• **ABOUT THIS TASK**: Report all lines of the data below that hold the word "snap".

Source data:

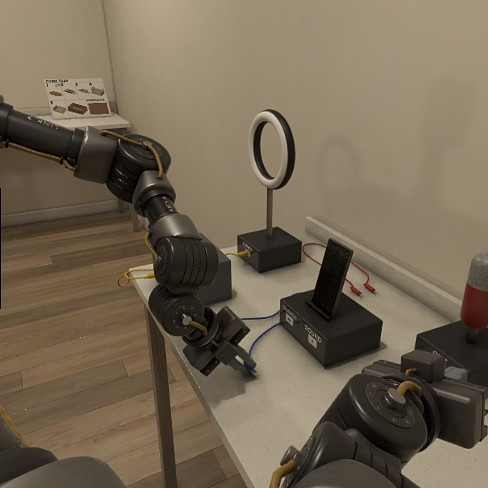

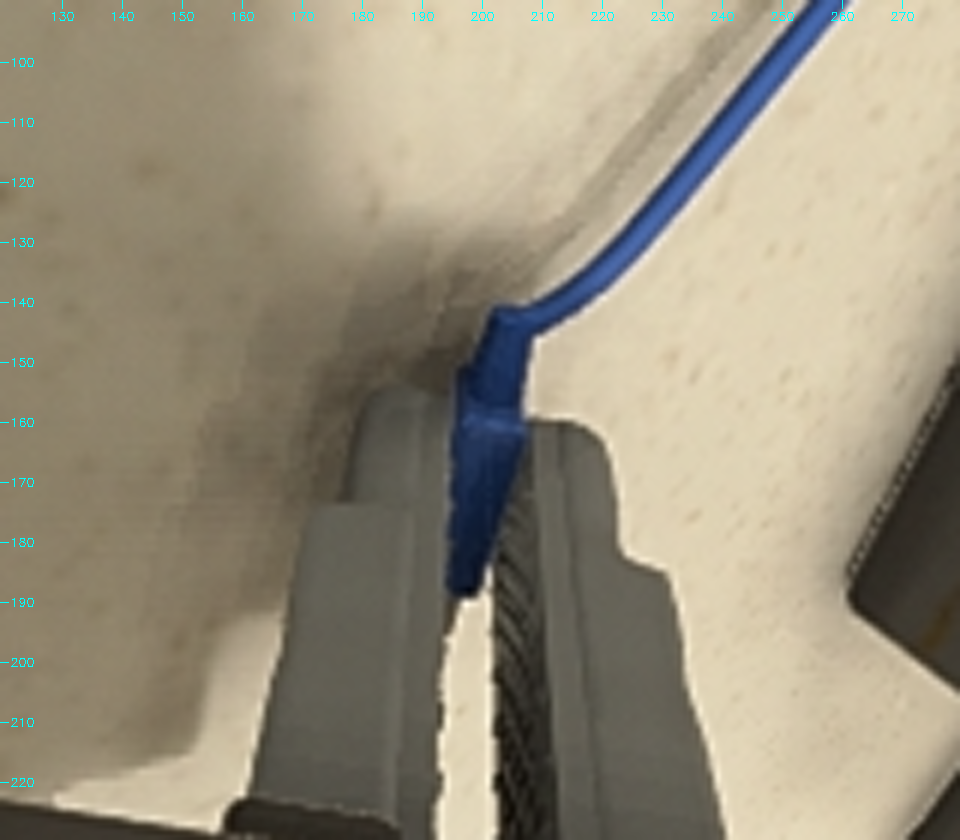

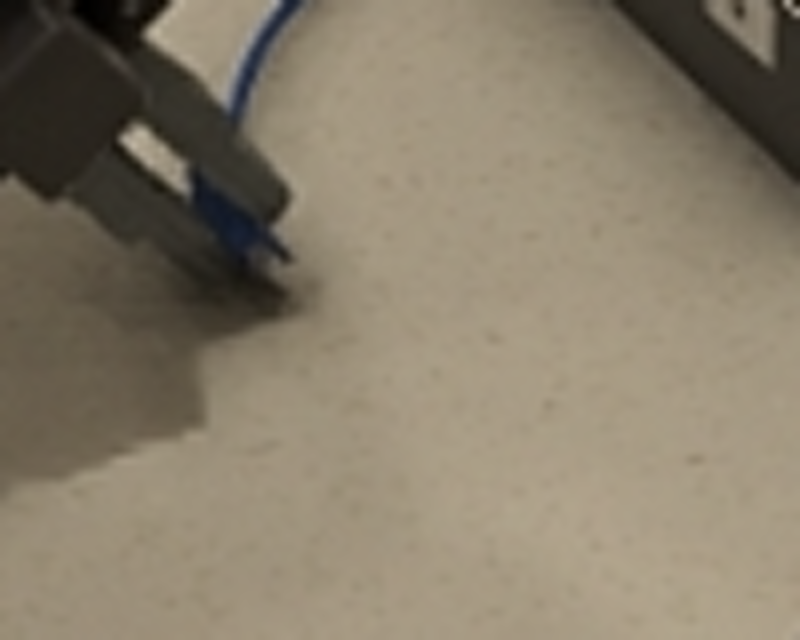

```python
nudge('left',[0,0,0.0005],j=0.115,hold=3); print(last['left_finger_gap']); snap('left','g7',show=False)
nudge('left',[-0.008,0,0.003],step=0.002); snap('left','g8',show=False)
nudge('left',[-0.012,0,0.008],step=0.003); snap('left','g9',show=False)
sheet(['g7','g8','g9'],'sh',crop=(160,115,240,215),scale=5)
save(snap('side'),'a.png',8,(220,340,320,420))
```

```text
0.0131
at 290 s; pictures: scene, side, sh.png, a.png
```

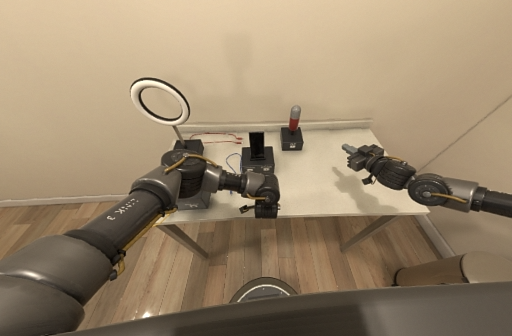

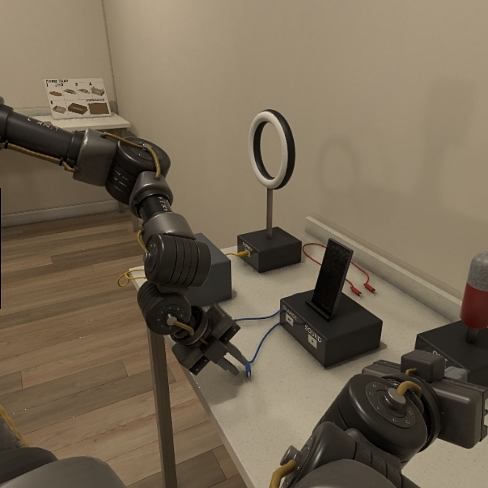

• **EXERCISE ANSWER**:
nudge('left',[0,0,0.0005],j=0.115,hold=3); print(last['left_finger_gap']); snap('left','g7',show=False)
nudge('left',[-0.008,0,0.003],step=0.002); snap('left','g8',show=False)
nudge('left',[-0.012,0,0.008],step=0.003); snap('left','g9',show=False)
save(snap('side'),'a.png',8,(220,340,320,420))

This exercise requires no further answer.